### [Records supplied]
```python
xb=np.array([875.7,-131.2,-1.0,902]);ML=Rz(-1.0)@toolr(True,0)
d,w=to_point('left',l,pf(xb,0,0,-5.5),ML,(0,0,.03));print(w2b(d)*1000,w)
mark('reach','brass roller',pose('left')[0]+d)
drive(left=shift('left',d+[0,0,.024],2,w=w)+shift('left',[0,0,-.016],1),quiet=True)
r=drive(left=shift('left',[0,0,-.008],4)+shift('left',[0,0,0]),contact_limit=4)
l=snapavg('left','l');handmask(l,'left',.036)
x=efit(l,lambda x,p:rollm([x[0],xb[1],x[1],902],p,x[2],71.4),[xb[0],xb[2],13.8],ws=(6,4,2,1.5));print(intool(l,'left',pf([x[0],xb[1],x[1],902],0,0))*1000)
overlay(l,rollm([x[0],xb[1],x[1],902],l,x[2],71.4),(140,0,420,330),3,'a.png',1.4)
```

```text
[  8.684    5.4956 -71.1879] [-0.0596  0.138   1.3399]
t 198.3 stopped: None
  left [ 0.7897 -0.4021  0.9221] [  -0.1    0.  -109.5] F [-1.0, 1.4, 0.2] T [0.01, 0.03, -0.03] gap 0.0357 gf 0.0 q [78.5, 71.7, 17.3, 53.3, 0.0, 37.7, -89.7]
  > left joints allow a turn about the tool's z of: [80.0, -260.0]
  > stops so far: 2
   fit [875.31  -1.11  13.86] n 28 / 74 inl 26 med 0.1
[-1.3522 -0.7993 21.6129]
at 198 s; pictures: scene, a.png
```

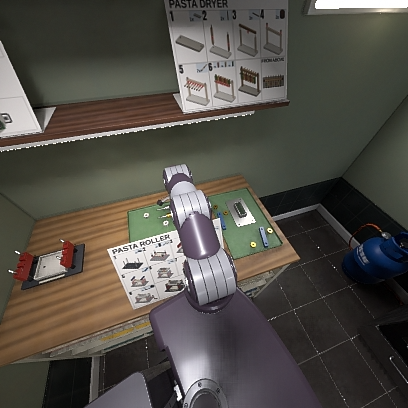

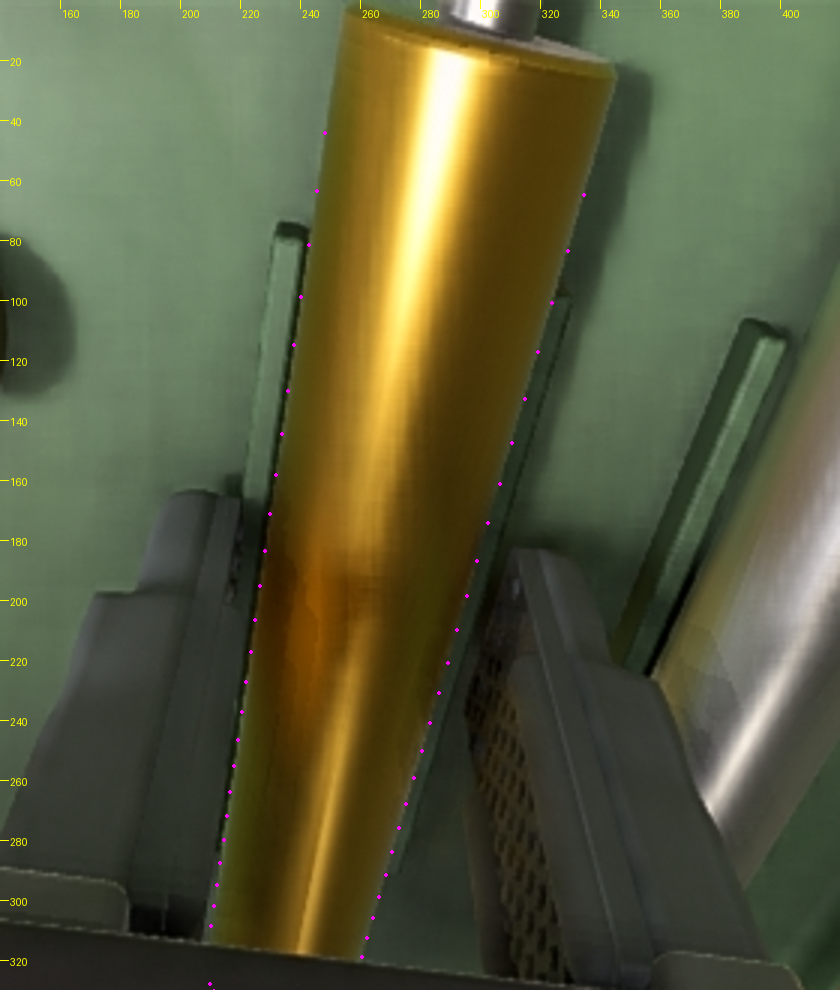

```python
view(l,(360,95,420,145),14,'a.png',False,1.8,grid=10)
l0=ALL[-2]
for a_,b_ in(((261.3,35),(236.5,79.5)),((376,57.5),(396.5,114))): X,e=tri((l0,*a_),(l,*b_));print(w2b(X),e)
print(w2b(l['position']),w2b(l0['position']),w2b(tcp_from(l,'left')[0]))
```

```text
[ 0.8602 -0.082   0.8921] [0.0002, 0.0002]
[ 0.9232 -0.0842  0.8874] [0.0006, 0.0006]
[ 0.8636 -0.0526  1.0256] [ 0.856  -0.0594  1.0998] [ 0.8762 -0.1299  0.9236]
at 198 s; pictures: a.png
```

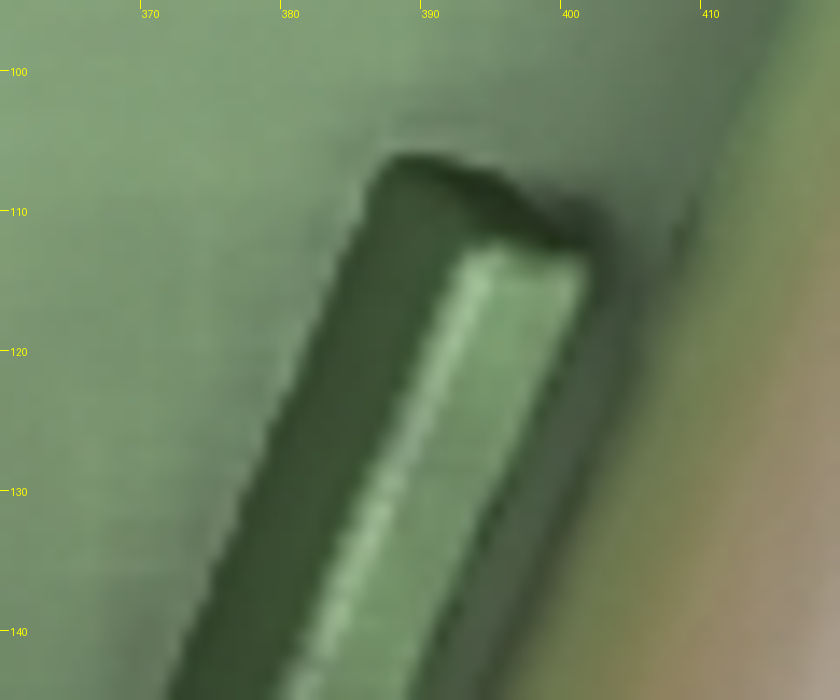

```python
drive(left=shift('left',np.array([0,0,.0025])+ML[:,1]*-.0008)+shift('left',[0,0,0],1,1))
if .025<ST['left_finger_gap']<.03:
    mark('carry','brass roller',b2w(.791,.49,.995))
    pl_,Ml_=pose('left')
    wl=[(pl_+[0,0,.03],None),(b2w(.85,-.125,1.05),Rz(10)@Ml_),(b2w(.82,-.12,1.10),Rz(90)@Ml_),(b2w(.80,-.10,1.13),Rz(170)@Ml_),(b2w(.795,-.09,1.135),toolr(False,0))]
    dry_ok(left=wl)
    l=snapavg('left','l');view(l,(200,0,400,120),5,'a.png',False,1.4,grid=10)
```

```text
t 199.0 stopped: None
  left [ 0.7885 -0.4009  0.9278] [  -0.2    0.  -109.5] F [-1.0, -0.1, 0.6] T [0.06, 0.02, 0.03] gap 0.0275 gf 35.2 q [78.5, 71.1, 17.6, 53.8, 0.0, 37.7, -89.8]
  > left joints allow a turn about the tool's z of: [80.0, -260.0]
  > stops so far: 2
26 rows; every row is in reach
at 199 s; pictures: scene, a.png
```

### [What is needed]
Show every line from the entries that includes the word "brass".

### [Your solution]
mark('reach','brass roller',pose('left')[0]+d)
    mark('carry','brass roller',b2w(.791,.49,.995))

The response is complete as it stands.